Leo Gross (April 6, 1903 in Krosno, Galicia - November 8, 1990 in Cambridge, Massachusetts) was an Austrian - American lawyer of Jewish descent. He was a scholar in the area of international law and international relations and from 1944 to 1980 a professor at the Fletcher School of Law and Diplomacy of Tufts University.

Gross was born in 1903 in the town of Krosno in Galicia, then in Austria-Hungary, and graduated from the University of Vienna to study political science, international law and economy. He pursued his doctoral studies under Hans Kelsen until 1927. From 1929 to 1931, with a grant from the Rockefeller Foundation, he studied in the field of law and legal philosophy at the London School of Economics (LSE), at Columbia University and at Harvard University, where he was awarded a doctorate in the field of law in 1931. He then returned to Europe and worked as a research assistant to Kelsen at the University of Cologne.

After the seizure of power by the National Socialists, Kelsen was suspended from his professorship in Cologne because of his Jewish ancestry and emigrated to Switzerland in April 1933. On Kelsen's recommendation Gross then worked again at the LSE where he worked as an assistant to Hersch Lauterpacht. Two years later, he moved to the Paris-based International Institute of Intellectual Co-operation, an arm of the League of Nations. There, he worked as a manager of the Department of International Relations until 1940, when he emigrated to the United States via Vichy, Pau, Madrid and Lisbon because of the start of World War II.

In 1941 he was employed in the US and three years later, was hired as a professor of international law at the Fletcher School of Law and Diplomacy of Tufts University, where he remained until his retirement in 1980. In addition, in various years throughout his career, he taught as Fulbright professor at the University of Copenhagen, at the University of Tokyo, and at Hitotsubashi University. As the guest professor he also taught at Yale University, Harvard University, Columbia University and the Hague Academy of International Law. He was also an adviser to the U.S. State Department and the United Nations.

His jurisprudential interaction focused on the United Nations and the International Court of Justice. He was married to a Viennese artist, Gerda Fried, who gave birth to twin daughters Elisabeth and Marilyn in the United States. He died in 1990 in Cambridge, Massachusetts of pneumonia. His estate is located in the German Exile Archive in the German National Library at Frankfurt.
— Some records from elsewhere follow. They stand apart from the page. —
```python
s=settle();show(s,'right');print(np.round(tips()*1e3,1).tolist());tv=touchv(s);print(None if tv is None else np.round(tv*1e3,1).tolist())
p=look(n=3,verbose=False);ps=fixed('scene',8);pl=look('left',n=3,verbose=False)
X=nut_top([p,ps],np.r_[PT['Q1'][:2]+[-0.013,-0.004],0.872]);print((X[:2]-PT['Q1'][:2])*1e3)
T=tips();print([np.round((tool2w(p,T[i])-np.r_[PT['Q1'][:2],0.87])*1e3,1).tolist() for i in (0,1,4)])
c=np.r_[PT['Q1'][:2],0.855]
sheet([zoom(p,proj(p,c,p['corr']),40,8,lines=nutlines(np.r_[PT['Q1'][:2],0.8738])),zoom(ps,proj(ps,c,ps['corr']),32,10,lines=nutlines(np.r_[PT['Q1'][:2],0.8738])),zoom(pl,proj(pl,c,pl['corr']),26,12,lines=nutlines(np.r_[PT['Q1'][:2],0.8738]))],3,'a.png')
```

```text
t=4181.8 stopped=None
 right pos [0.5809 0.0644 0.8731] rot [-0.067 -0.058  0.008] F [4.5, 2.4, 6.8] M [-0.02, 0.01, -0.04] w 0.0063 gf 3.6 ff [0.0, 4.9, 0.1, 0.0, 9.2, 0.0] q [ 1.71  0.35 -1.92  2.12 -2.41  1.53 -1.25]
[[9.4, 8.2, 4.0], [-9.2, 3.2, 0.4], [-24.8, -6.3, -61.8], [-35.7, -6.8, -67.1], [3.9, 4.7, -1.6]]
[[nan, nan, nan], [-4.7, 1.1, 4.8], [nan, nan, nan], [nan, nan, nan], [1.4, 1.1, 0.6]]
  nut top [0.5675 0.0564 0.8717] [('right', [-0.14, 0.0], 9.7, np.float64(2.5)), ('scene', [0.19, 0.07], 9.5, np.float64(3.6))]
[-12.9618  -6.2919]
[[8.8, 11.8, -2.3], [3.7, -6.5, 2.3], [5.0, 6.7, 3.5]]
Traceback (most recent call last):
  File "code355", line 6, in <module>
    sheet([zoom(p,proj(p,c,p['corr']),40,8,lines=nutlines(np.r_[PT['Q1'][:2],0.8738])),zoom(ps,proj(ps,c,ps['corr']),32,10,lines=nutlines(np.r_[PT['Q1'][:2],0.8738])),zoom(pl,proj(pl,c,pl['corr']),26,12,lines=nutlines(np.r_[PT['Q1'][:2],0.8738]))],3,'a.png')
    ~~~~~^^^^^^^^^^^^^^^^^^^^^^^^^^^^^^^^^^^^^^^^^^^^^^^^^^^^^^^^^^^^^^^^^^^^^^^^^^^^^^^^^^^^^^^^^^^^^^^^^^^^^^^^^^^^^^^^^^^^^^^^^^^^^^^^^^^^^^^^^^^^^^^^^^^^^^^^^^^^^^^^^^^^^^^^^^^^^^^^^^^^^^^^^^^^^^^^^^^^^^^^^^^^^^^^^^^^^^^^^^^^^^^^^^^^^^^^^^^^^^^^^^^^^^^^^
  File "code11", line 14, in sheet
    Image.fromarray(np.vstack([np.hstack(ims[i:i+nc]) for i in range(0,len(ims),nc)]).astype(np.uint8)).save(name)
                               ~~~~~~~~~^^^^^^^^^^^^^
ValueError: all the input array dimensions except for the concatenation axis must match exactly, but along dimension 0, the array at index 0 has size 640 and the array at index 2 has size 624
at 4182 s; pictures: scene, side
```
== Awards and recognition ==

Gross served on the board of the American Society of International Law from 1956 until 1959. He was appointed honorary vice president in 1970, was awarded an ASIL Certificate of Merit in 1977 for his work The Future of the International Court of Justice, and received the ASIL's highest award, the Manley O. Hudson Medal, in 1986. Furthermore, in 1970 Gross became honorary publisher of the American Journal of International Law for which he had served as co-publisher from 1956 until 1970 and as book review editor from 1958 until 1985. He became a member of the American Academy of Arts and Sciences in 1958 and an honorary member of the Indian Society of International Law in 1964.